El Pleno del Tribunal Constitucional ha anulado por unanimidad la reprobación del rey en el Parlamento de Cataluña, que tachó la monarquía de institución «caduca». La moción, aprobada el pasado octubre a propuesta de CatEC con los votos de JxCat y ERC fue recurrida por el Gobierno de Pedro Sanchez y provocó una nueva crisis entre PSOE y Podemos, que impulsó el texto en la cámara catalana dos días después de que los independentistas perdieran una moción similar.

El tribunal de garantías considera inconstitucional parte de la resolución que la cámara catalana aprobó el pasado 11 de octubre que abogaba por la abolición de la monarquía y que se presentó como la respuesta ante la declaración del rey del 3 de octubre de 2017. En ella, los comunes criticaban el discurso de Felipe VI y su toma de posición en el «conflicto catalán», así como lo que consideró «justificación de la violencia» policial el 1-O, y abogó por la abolición de la institución monárquica, que el Parlament calificó de «caduca y antidemocrática».

En una resolución aprobada por unanimidad, el Tribunal Constitucional hace suyo el criterio del Gobierno al considerar que el Parlament se excedió en sus competencias con la aprobación de esta moción y anula los puntos C y D de la citada resolución.  En el primero, el texto acusa a Felipe VI de justificar la violencia ejercida por los cuerpos policiales durante la jornada del 1 de octubre, y en el segundo  reafirma la apuesta por la abolición de la Monarquía como institución caduca y antidemocrática.

El Rey, «símbolo de la unidad»

En su sentencia, el Alto Tribunal resalta que el ordenamiento constitucional sitúa al rey como «jefe del Estado y símbolo de la unidad y permanencia del Estado» y que se mantienen ajeno a toda controversia política, no teniendo intervención en su normal desenvolvimiento, por lo que entiende que el texto de la letra c) es inconstitucional y nula.

El Pleno subraya, además, que “tal decisión de la Cámara ha sido adoptada fuera del ámbito de sus propias atribuciones, que son las que le confieren la Constitución, el Estatuto de Autonomía y su propio Reglamento orgánico, que no le reconocen ninguna potestad de censura o reprobación de los actos regios”.

La decisión hecha pública hoy por el Tribunal Constitucional ha sido rápidamente respondida por el presidente del Parlament, Roger Torrent, quien ha asegurado en un mensaje en Twitter que la decisión del Alto Tribunal «no hará que desaparezca» el rechazo de «la mayoría del Parlament» a la Monarquía, a la que vuelve a tachar de «institución caduca».

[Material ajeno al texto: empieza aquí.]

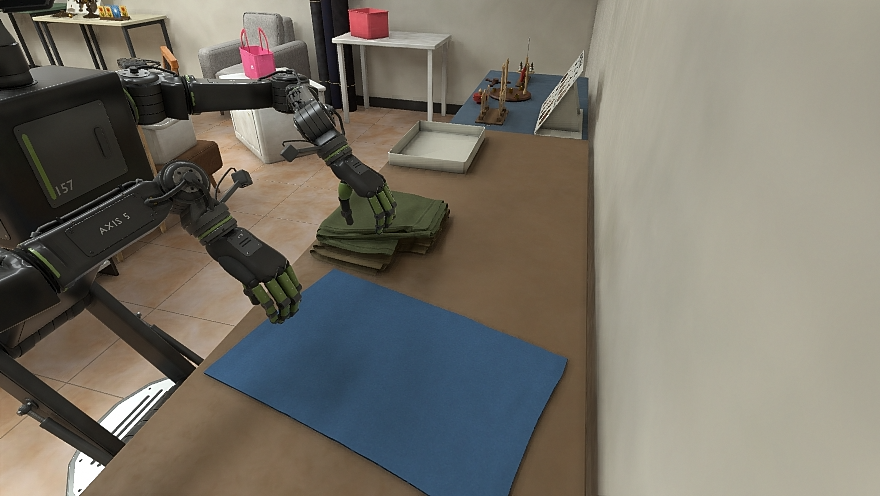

Pedro Sánchez fue claro en su momento ante la aprobación de este texto, que consideró «inadmisible». Sánchez anunció desde el primer momento la voluntad del Gobierno de recurrir esta decisión ante el Tribunal Constitucional, y el Gobierno no renunció al recurso pese a que el Consejo de Estado informó en contra de esta medida.

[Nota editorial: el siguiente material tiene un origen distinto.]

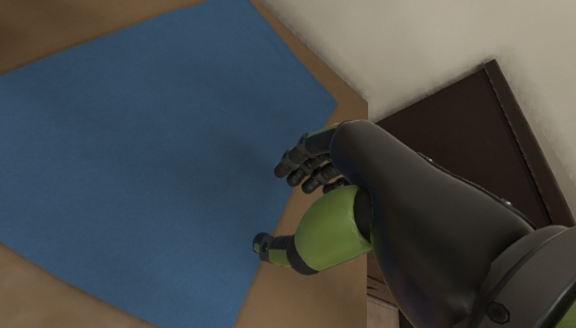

El Gobierno defendió que la moción es “grave atentado al principio de lealtad institucional y degrada la forma política del Estado español y los principios democráticos que la Constitución consagra”, así como una ofensa a la alta magistratura del Estado. Para el Gobierno, aunque sólo sea una declaración política, la manifestación del Parlament es inconstitucional porque pretende iniciar un “proceso unilateral que desemboque en una hipotética república”.